James Webb dernière révision avant le lancement

Après de nombreux reports, le James Webb a finalement passé la dernière révision et est prêt pour le lancement prévu le 31 octobre 2021.
Le miroir principal du télescope spatial James Webb (JWST). Crédit: NASA

Après de nombreux reports, le James Webb Space Telescope (JWST) a finalement passé la dernière révision et est prêt pour le lancement. Le nouveau joyau issu d’une collaboration internationale entre l’Agence spatiale européenne (ESA) et l’Agence spatiale canadienne (CSA) se dirige vers le lancement prévu le 31 octobre 2021.

La dernière révision effectuée ces dernières semaines avait pour tâche de mesurer si les forces mécaniques, les vibrations et les variations de température étaient compatibles avec un chargement aussi délicat que celui de James Webb. Cet important jalon confirme que Ariane 5, James Webb et le plan de vol sont prêts pour le lancement. “Nous sommes ravis d’avoir surmonté cette étape importante en vue du lancement de Webb. Nous avons obtenu le feu vert d’Arianespace et de la NASA, déclare Peter Rumler, directeur de projet de l’ESA.

James Webb: le télescope le plus puissant jamais lancé dans l’espace

ESA, avec le lanceur Ariane 5, est le vecteur chargé de cette mission délicate. En collaboration avec ses partenaires, l’ESA a été responsable du développement, de la qualification et des adaptations d’Ariane 5. Le vecteur européen livrera le télescope directement dans une orbite de précision vers sa destination.

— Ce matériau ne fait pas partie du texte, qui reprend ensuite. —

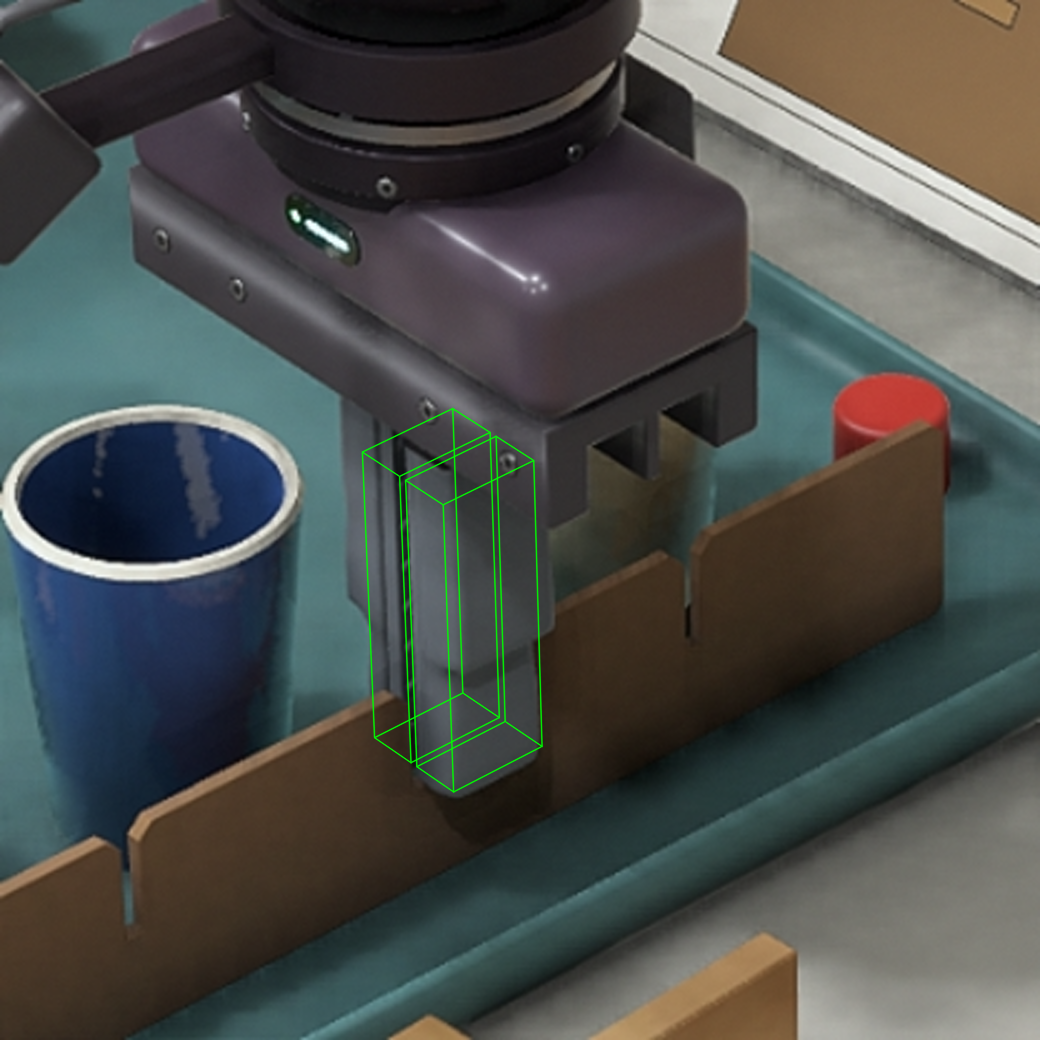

Le point final sera le second point de Lagrange (L2) à environ 1,5 million de km de la Terre en direction du Soleil.

Une fois en position, le télescope, avec son bouclier thermique tourné vers le Soleil, sera haut de 8 m et aussi grand qu’un terrain de tennis. Sa technologie basée sur 18 miroirs hexagonaux en béryllium ultra-léger. Permettra de observer dans le proche et le moyen infrarouge, tandis que les 5 couches séparées en Kapton, un matériau plastique en film, le protégeront des rayonnements solaires, garantissant ainsi une stabilité aux importants excès thermiques auxquels les instruments seront soumis.

Le choix d’un télescope infrarouge a été bien réfléchi. Grâce à l’expérience faite avec Hubble, on a compris que les télescopes orbitants surmontent les problèmes liés à l’atmosphère qui bloque ou altère la lumière provenant de l’espace. Mais la poussière cosmique et les gaz des nuages interstellaires sont également une limite pour les télescopes optiques spatiaux.

Les observations de James Webb iront au-delà de ces obstacles. Le télescope permettra l’étude des corps dans l’espace profond. Ces objets en constante éloignement sont plus facilement détectables avec des instruments optimisés pour les fréquences dans l’infrarouge. En outre, l’utilisation de l’infrarouge rendra visibles des régions de l’espace autrement obscurcies par les gaz et les poussières dans la lumière visible.